Member of the Philippine House of Representatives for Senior Citizens Partylist
- Incumbent
- Assumed office October 13, 2020
- Preceded by: Francisco Datol

Personal details
- Born: Rodolfo Epimaco Malicse Ordanes December 12, 1952 (age 73)
- Spouse: Erlinda A. Ordanes
- Alma mater: Cabanatuan City Colleges (BS Commerce) Zaragosa College (MEd)
- Occupation: Politician; Public administrator;

= Rodolfo Ordanes =

Filipino politician and Senior Citizens Party-list representative (born 1952)

Rodolfo Epimaco "Ompong" Malicse Ordanes (born December 12, 1952) is a Filipino politician serving as representative of the Senior Citizens Partylist in the House of Representatives of the Philippines since 2020.

== Early life and education ==
Rodolfo Epimaco Malicse Ordanes was born on December 12, 1952. He attended the Aliaga Provincial High School before finishing his accounting degree at the Cabanatuan City Colleges.
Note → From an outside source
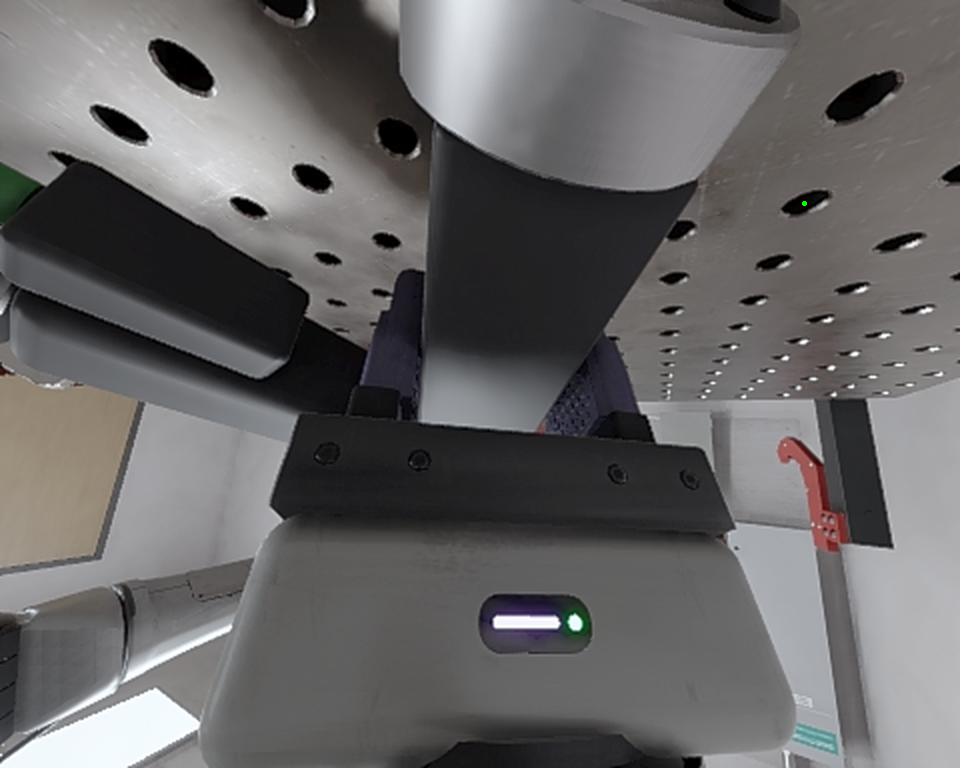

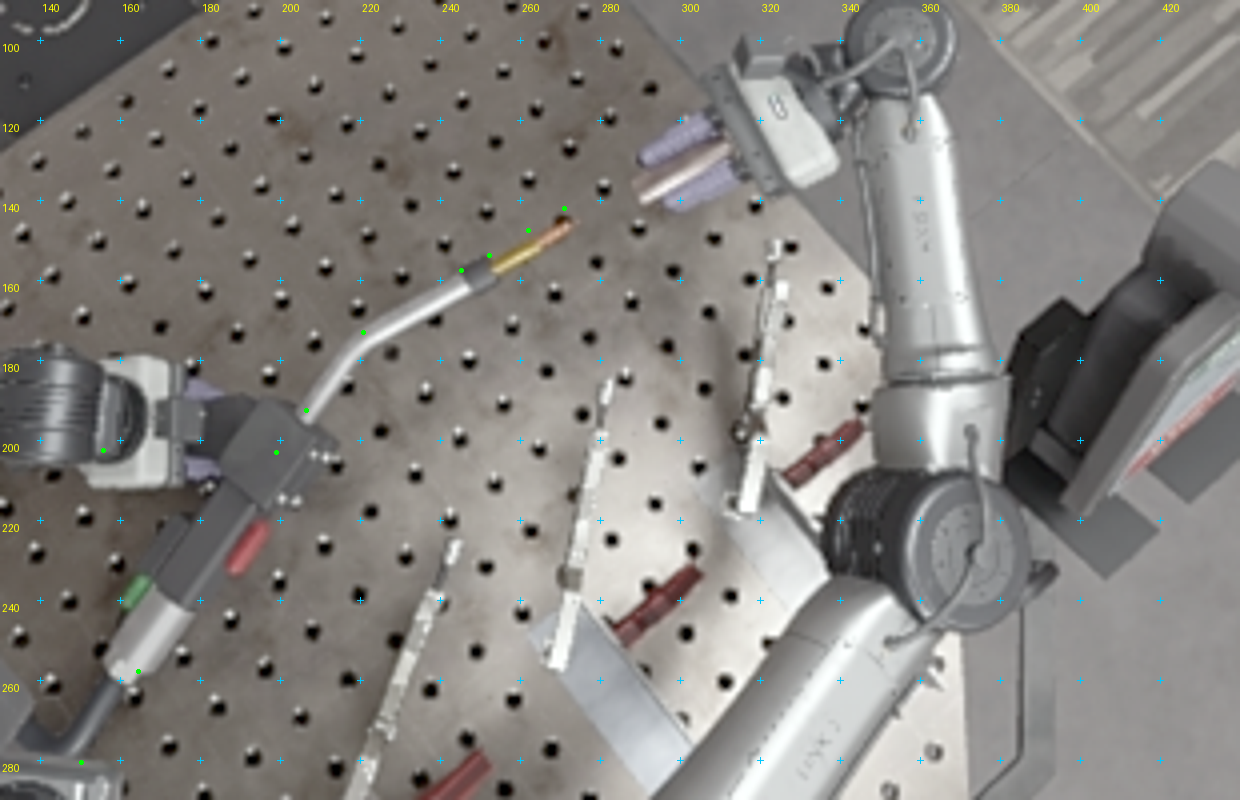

He took up a master's degree in education at the 	Zaragosa College.

== Career ==
=== Government service ===
Before entering national politics, Ordanes worked as an assessor for the Quezon City local government and as an appraiser for the Parañaque city government.

=== Political career ===
Ordanes succeeded Francisco Datol, who died while in office, as the representative of Senior Citizens Partylist on October 13, 2025.

== Personal life ==
Ordanes is married Erlinda A. Ordanes.